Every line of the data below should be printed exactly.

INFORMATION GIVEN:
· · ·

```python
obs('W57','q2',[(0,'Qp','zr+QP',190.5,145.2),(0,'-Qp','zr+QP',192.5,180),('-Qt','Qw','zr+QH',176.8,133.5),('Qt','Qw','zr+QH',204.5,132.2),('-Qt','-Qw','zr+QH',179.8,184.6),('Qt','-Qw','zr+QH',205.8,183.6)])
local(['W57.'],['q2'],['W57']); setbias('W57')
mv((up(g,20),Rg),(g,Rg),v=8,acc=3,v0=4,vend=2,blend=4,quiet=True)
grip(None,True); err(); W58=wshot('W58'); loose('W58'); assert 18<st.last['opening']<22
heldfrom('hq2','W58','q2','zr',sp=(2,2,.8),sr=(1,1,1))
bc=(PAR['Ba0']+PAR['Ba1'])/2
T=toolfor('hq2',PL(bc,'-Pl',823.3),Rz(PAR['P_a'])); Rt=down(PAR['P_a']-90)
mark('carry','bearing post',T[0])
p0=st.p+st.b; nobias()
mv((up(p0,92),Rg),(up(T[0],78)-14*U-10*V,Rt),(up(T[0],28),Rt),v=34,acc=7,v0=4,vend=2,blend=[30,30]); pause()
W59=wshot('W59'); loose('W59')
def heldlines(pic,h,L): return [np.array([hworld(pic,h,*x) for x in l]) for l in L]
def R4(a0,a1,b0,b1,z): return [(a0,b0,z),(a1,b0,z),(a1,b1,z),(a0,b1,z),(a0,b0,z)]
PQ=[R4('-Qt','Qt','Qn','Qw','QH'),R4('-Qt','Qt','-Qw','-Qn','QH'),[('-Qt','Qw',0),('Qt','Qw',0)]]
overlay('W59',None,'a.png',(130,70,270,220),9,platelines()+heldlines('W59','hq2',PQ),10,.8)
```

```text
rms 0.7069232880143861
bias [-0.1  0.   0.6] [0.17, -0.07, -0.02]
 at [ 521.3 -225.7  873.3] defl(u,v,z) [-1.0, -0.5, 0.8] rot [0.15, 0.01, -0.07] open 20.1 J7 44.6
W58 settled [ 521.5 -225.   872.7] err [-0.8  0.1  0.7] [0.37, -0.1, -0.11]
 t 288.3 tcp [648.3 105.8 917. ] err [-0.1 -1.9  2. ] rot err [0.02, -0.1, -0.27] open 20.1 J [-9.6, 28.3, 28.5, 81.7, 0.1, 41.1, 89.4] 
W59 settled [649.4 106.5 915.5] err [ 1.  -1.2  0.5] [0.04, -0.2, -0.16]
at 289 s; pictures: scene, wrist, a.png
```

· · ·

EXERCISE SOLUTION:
```python
obs('W57','q2',[(0,'Qp','zr+QP',190.5,145.2),(0,'-Qp','zr+QP',192.5,180),('-Qt','Qw','zr+QH',176.8,133.5),('Qt','Qw','zr+QH',204.5,132.2),('-Qt','-Qw','zr+QH',179.8,184.6),('Qt','-Qw','zr+QH',205.8,183.6)])
local(['W57.'],['q2'],['W57']); setbias('W57')
mv((up(g,20),Rg),(g,Rg),v=8,acc=3,v0=4,vend=2,blend=4,quiet=True)
grip(None,True); err(); W58=wshot('W58'); loose('W58'); assert 18<st.last['opening']<22
heldfrom('hq2','W58','q2','zr',sp=(2,2,.8),sr=(1,1,1))
bc=(PAR['Ba0']+PAR['Ba1'])/2
T=toolfor('hq2',PL(bc,'-Pl',823.3),Rz(PAR['P_a'])); Rt=down(PAR['P_a']-90)
mark('carry','bearing post',T[0])
p0=st.p+st.b; nobias()
mv((up(p0,92),Rg),(up(T[0],78)-14*U-10*V,Rt),(up(T[0],28),Rt),v=34,acc=7,v0=4,vend=2,blend=[30,30]); pause()
W59=wshot('W59'); loose('W59')
def heldlines(pic,h,L): return [np.array([hworld(pic,h,*x) for x in l]) for l in L]
def R4(a0,a1,b0,b1,z): return [(a0,b0,z),(a1,b0,z),(a1,b1,z),(a0,b1,z),(a0,b0,z)]
PQ=[R4('-Qt','Qt','Qn','Qw','QH'),R4('-Qt','Qt','-Qw','-Qn','QH'),[('-Qt','Qw',0),('Qt','Qw',0)]]
overlay('W59',None,'a.png',(130,70,270,220),9,platelines()+heldlines('W59','hq2',PQ),10,.8)
```

```text
rms 0.7069232880143861
bias [-0.1  0.   0.6] [0.17, -0.07, -0.02]
 at [ 521.3 -225.7  873.3] defl(u,v,z) [-1.0, -0.5, 0.8] rot [0.15, 0.01, -0.07] open 20.1 J7 44.6
W58 settled [ 521.5 -225.   872.7] err [-0.8  0.1  0.7] [0.37, -0.1, -0.11]
 t 288.3 tcp [648.3 105.8 917. ] err [-0.1 -1.9  2. ] rot err [0.02, -0.1, -0.27] open 20.1 J [-9.6, 28.3, 28.5, 81.7, 0.1, 41.1, 89.4] 
W59 settled [649.4 106.5 915.5] err [ 1.  -1.2  0.5] [0.04, -0.2, -0.16]
at 289 s; pictures: scene, wrist, a.png
```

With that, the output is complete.